His station clients are struggling so badly that he anticipates some will start to have trouble paying CBS the license fees they owe. CBS, after all, distributes eight of the top 10 shows in syndication, including The Oprah Winfrey Show, Dr. Phil, Entertainment Tonight and Judge Judy. Those shows also come with top-10 price tags.
The company’s executives are starting to have some tough conversations out in the market as they round out renewals. Most of their shows are renewed through at least 2011 in major markets, he says. But there’s still some selling yet to do and many stations’ ability to meet asking price is strained. He hasn’t, however, seen any big bills go unpaid—yet.
“There are some fragile groups that are always on our list of watch out for their situation and we do our best to monitor them and make sure we’re getting paid first,” he says. “As of today we’ve been lucky. We’ve had very limited negative conversations, and what I’d consider negative conversations are when you need to foreclose, take the product and move it someplace else or have somebody file chapter 11.”
“Do I anticipate that day coming? I do,” he says. “When they do we’ll deal with it.”
Meanwhile, as we are lunching, there’s soot in the air from the fires that have been burning for days across Southern California. And a couple weeks ago, the future of CBS jewel Oprah was thrown into question by an off-handed comment during another company’s earnings call.
That’s a lot for one person’s plate, but Nogawski seems confident. He says he’s just doing what he always does: focusing on preparation and solutions and refusing to dwell on what’s not going his way.
“Admit that we’re in a crisis,” he’s been telling his staff.“That’s okay. Out of any crisis, any adversity comes new ways of thinking, zero-basing, doing it smarter than you ever did before and you actually c
ome out better.”
The economic crisis is no different than the forest fires raging around us, he says.“Bad as it is, and you never want to see anything happen badly to human life, but those hills and those areas will come back more beautiful than ever because of it,” he says. “Like what’s going on in the industry. There’s a culling of the herd right now. And the people who are real strong, real smart and people who are real malleable will come out looking better than they ever did.”
Since Nogawski was picked in the spring to succeed the late Roger King, he has been charged with leading a staff that draws from a number of different corporate cultures. Nogawski started his career at Paramount’s TV distribution division, which ultimately merged with or gobbled up many companies throughout the years. That of course included the big marriage in 2006 with King World, the distributor of Oprah, Wheel of Fortune and Jeopardy!, creating what it is now CBS TV Distribution.

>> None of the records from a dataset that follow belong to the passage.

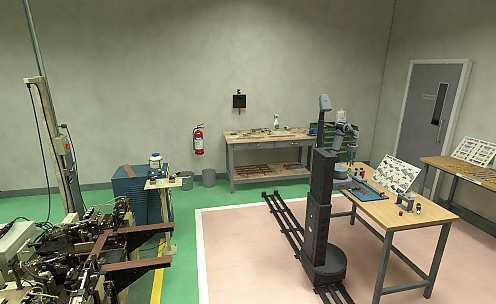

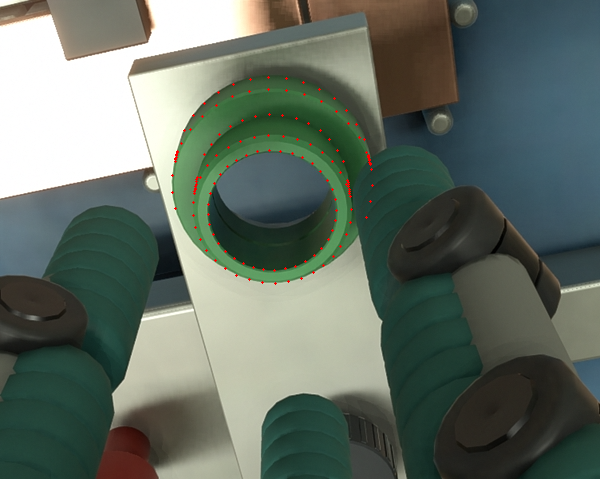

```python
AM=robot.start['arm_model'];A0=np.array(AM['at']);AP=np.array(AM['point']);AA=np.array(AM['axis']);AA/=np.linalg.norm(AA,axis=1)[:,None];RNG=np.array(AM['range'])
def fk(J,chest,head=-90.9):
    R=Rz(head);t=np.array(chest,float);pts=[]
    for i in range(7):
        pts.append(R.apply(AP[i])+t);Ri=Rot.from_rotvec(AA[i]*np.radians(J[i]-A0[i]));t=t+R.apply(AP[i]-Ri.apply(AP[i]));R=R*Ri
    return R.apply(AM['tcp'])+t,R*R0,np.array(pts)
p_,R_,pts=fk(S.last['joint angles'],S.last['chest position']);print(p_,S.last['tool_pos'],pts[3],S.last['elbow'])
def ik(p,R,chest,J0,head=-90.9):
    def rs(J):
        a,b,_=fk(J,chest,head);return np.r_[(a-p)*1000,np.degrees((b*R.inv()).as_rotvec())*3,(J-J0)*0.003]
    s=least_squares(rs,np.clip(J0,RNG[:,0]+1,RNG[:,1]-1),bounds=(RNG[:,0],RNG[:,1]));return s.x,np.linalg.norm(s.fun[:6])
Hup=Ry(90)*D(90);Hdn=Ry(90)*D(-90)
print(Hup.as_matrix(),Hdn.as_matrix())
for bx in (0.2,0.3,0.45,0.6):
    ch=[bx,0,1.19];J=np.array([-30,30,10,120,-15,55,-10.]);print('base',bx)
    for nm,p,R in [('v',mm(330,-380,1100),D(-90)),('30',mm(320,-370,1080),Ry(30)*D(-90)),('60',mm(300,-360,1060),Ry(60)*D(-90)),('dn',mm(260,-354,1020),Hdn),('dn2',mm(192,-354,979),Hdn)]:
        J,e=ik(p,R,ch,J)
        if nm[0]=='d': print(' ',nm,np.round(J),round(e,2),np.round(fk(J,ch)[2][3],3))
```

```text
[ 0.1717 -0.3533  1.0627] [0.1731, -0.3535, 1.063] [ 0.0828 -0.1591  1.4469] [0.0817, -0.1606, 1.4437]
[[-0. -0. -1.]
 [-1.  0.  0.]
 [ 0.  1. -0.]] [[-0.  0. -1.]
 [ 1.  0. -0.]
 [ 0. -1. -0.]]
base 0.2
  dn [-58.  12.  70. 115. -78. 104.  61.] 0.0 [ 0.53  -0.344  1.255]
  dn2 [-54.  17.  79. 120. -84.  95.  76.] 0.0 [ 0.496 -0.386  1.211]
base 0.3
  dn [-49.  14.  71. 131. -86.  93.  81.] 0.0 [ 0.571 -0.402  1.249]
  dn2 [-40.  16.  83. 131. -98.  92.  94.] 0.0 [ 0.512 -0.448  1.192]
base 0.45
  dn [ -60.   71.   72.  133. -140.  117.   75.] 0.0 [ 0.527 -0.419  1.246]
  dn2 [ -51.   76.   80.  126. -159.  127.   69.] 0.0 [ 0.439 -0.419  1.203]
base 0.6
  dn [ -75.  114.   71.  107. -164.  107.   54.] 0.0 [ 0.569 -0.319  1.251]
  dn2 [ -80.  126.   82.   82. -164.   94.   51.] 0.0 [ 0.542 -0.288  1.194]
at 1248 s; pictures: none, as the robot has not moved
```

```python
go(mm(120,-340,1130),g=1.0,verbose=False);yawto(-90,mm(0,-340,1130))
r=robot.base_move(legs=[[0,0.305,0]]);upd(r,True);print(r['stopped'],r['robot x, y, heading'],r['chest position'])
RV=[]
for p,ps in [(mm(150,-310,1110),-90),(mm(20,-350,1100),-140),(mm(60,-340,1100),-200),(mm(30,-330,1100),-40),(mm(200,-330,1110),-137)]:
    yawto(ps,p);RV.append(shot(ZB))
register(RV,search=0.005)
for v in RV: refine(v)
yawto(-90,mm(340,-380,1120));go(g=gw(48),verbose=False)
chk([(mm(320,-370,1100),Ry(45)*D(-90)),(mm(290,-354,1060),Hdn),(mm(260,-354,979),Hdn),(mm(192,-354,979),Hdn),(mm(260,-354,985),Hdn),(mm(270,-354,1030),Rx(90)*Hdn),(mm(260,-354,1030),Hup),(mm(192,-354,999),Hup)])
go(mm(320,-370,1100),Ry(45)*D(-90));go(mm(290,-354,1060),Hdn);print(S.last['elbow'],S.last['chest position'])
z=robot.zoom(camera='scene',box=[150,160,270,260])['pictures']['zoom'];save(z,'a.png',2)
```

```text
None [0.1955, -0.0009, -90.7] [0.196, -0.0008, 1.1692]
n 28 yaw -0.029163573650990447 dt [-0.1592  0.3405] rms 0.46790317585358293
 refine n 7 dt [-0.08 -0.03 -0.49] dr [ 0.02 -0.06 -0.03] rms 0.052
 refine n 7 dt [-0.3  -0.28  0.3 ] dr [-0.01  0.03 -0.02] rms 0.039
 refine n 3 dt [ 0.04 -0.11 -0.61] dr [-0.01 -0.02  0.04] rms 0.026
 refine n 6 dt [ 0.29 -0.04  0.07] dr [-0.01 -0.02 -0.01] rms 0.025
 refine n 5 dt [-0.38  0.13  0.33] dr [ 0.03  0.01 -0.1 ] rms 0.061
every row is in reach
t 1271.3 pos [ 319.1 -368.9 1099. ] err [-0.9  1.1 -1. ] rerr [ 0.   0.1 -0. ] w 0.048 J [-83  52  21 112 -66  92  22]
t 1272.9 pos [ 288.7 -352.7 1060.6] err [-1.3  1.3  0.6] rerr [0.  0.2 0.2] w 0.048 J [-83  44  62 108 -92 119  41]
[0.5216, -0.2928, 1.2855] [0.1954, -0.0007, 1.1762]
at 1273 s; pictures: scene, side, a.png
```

When asked if he has been steering things back toward a “Paramount way,” he distanced himself from the notion. “I don’t know if it’s a Paramount way,” he says. “I’m all about preparedness, all about strategy and I’m just somebody who has prided my own personal career on that. I find that if we don’t do that, everybody who works with me, we’re not doing it the same way, so I kind of demand that of the people who work with me and they’re used to it. We all sort of speak in code as a result of that.”

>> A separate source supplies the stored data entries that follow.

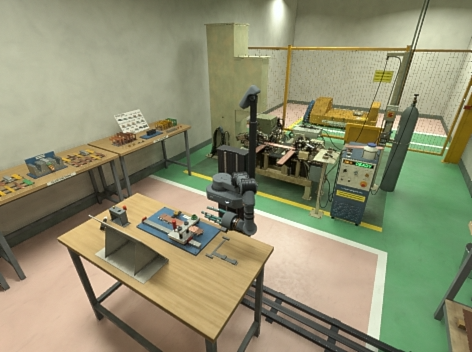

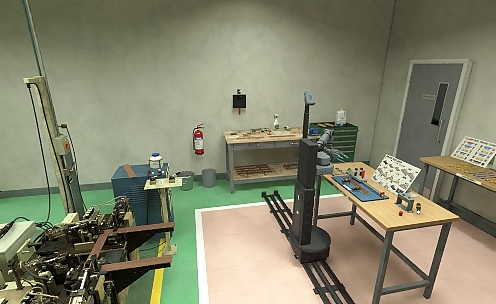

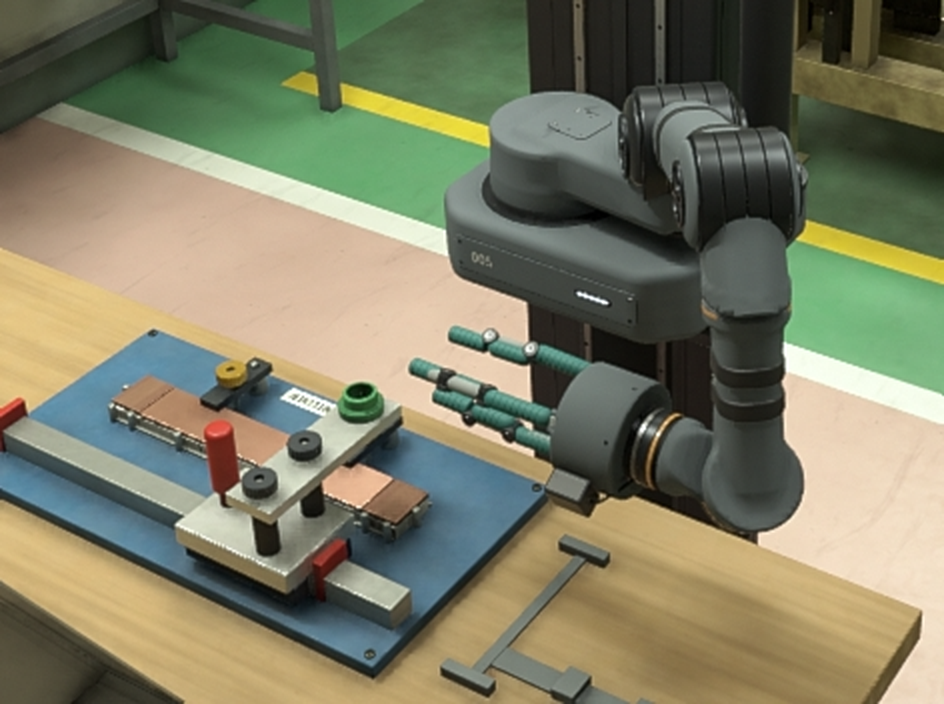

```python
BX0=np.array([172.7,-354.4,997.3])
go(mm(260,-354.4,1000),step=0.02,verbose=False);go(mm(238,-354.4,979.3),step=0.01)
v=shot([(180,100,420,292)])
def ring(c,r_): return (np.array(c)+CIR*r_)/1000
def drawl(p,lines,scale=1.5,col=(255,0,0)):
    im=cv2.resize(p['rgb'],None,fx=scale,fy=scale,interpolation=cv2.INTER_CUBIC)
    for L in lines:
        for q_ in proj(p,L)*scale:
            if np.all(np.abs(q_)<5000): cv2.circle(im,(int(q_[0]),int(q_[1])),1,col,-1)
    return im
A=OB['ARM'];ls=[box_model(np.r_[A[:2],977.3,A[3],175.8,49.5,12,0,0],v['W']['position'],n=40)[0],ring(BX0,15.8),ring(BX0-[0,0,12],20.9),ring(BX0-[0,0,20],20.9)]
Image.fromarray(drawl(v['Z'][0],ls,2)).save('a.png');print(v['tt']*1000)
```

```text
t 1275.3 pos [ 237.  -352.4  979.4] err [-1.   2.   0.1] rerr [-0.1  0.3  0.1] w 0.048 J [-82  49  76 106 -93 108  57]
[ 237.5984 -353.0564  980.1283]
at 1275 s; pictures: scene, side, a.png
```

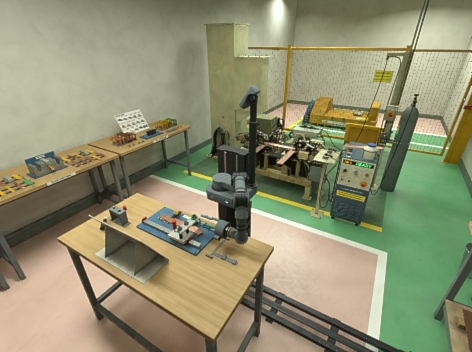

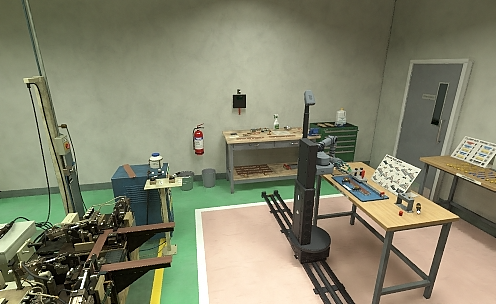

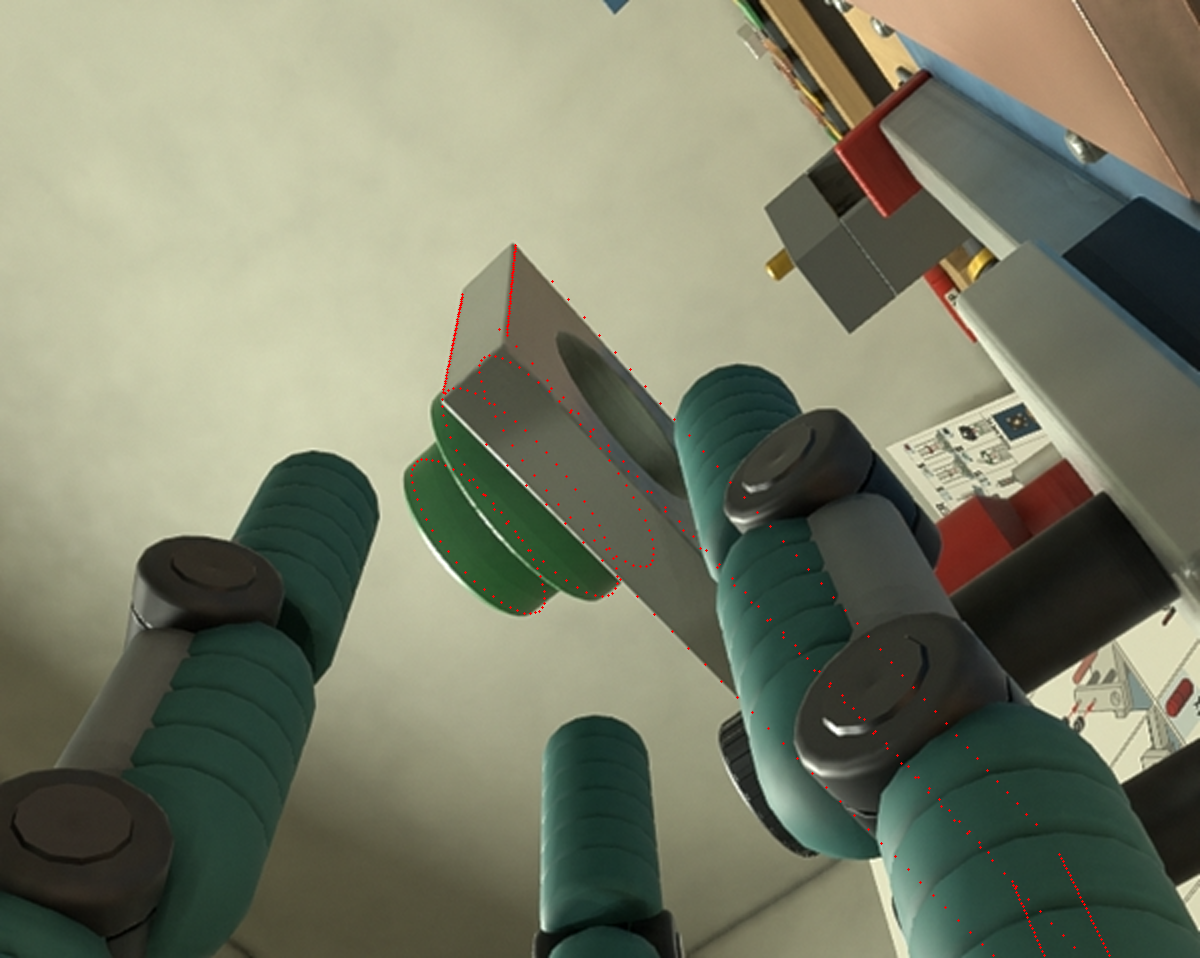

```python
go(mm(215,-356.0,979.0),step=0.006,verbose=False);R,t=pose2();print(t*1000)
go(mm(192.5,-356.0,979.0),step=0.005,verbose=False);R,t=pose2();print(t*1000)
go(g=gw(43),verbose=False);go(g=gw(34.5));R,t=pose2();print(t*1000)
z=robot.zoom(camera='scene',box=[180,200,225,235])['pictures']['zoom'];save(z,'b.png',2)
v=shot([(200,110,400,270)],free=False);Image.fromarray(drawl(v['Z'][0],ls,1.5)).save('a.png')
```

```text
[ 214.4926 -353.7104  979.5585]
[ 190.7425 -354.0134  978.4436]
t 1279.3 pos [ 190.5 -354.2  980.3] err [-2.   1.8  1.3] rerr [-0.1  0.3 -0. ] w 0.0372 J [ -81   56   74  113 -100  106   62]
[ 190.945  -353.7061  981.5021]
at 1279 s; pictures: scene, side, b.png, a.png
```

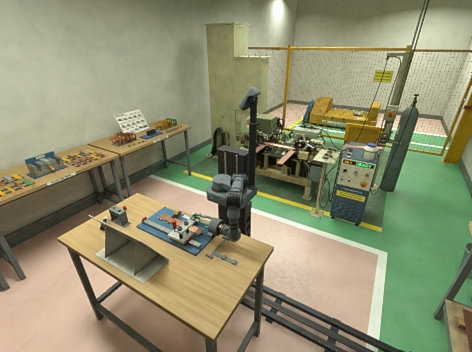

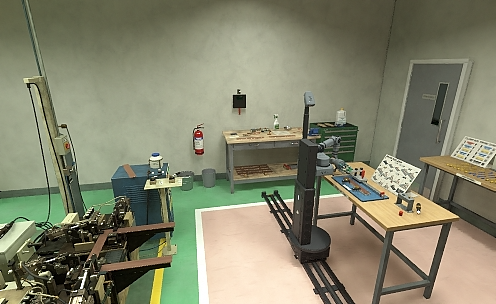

VIDEO John Nogawski on the corporate culture at CBS TV Distribution.
Mel’s Diner: John Nogawski on Corporate Culture from Broadcasting & Cable on Vimeo.
OPRAH OPTIONS
The Oprah situation, on the other hand, is not a crisis. But Nogawski was surprised by Discovery chief David Zaslav’s comments earlier this month during an earnings call that Oprah Winfrey would end her syndicated show once her current deal is up in 2011.
Zaslav’s comment “obviously wasn’t on script,” and Winfrey was quick to call CBS to clarify that the mention wasn’t planned, Nogawski says.

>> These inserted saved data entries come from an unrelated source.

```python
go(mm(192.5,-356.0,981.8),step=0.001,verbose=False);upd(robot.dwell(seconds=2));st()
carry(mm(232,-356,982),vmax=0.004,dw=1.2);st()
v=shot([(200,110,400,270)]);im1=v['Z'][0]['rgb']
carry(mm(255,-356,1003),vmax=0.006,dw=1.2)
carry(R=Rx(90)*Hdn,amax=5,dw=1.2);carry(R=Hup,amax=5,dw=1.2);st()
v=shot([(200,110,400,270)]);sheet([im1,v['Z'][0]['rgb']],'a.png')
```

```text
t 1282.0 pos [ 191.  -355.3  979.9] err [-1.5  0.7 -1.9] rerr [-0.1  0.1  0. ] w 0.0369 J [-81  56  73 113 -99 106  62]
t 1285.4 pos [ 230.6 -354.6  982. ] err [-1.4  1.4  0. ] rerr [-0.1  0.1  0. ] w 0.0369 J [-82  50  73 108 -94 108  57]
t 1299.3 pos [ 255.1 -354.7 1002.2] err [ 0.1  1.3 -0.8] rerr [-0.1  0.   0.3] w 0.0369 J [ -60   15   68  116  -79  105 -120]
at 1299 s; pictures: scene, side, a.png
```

“We understand that that could be the end but she hasn’t said that to us,” he says. “At the end of the day she’s making the decision.”
Nogawski says he expects to really find what Winfrey wants when the time is much closer to the expiration of the deal. “She doesn’t owe us any timin
g. There’s nothing in any contract that says something has to be decided by a certain time. We just keep an open dialog.”
She may want to do less of the show or do it differently, and Nogawski says less Oprah is better than no Oprah. Perhaps the show could live on beyond the current syndication contract “in tandem” with a run on OWN: The Oprah Winfrey Network, “maybe an over the air vehicle that also airs on her network,” he says.
Oprah has never been repurposed with a cable window, but that is certainly the distribution trend going forward. And three years is a lot of time to figure it out, Nogawski says. “We’re not rushing her out the door,” he says. “If anything we want to motivate her to want to stay.”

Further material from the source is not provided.